The model performed better when it could move through a visible loop of change, inspection, and correction rather than trying to solve everything in one shot. That fits the broader pattern we saw throughout the tests: more direct output, less wasted tokens, and better results on bounded tasks.

Our team's testing revealed that the model followed instructions too literally, especially when the prompt was poorly structured, lacked detail, or had weak underlying concepts. In those cases, the model often did not repair the direction on its own. It tended to execute the request as written, even when a more experienced collaborator might have paused, clarified, or challenged the premise.

A product analysis slide detailing GPT 5.5's strengths and limitations in coding work.

That means the prompt quality has a bigger effect on the result than developers expect.
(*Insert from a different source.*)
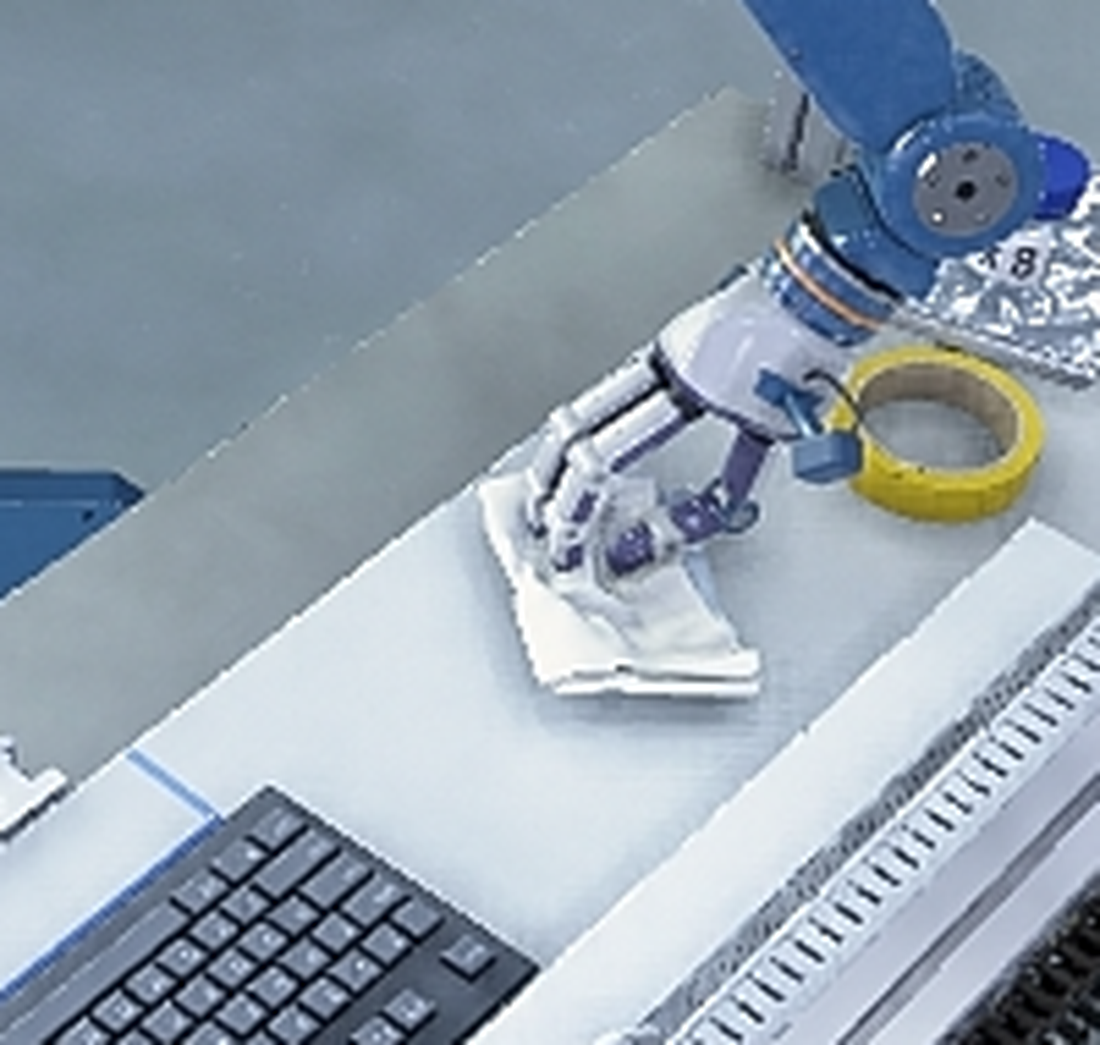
The model looks strongest when the request is specific about the intended behavior, the constraints, and the success criteria.
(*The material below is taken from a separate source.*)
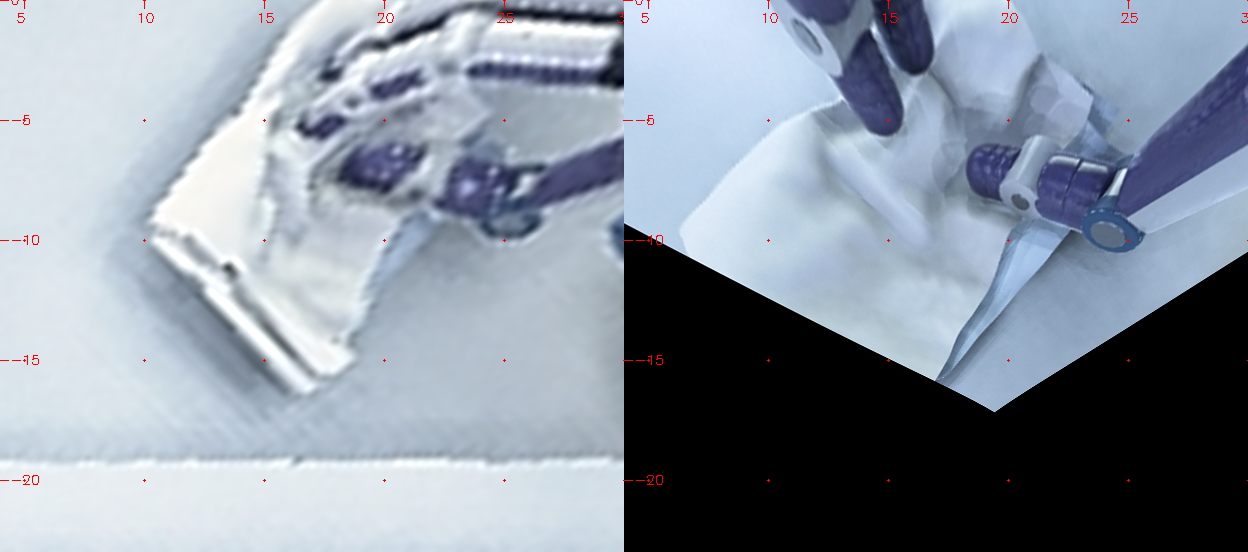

A vague or internally inconsistent prompt can lead the model to generate a rapid response, but that output is more likely to mirror the prompt's existing weaknesses rather than correct them.

Reduced tokens for long-running agents

A noteworthy focus of GPT-5.5 is efficiency. While this is harder to measure with benchmarks than performance in reviews, it emerged as one of the most distinct trends in our testing. The model was often less verbose and surfaced visible progress quickly. This suggests the new version requires fewer tokens for equivalent tasks compared to previous models, a benefit that is difficult to isolate in a single benchmark figure.

This is especially relevant for agent harnesses that depend on repeated iterations to converge on the right answer. In systems that follow OpenClaw-like patterns, or any workflow where an agent has to plan, act, inspect, retry, and refine over many cycles, token inefficiency compounds quickly.

If the model can stay concise while still being effective, it can reduce the amount of token-heavy overhead in those longer loops. For teams building on external services or agent platforms, that can mean more room for iteration before token usage starts to drag down the workflow.

Chart illustrates GPT 5.5's superior token efficiency compared to a verbose model, enabling more retries.

Should you use GPT-5.5?

GPT-5.5's primary strengths lie in the developer workflow, specifically excelling at: identifying more substantive issues than the previous model, implementing focused changes without broad refactoring, and effectively self-correcting after initial errors.

For teams evaluating tools like CodeRabbit, the more defensible claim is better signal per review than baseline, not universally lower review volume. For developers using the model directly, the pattern is just as clear: give it a scoped task, make the constraints explicit, and let it verify its work against the actual system.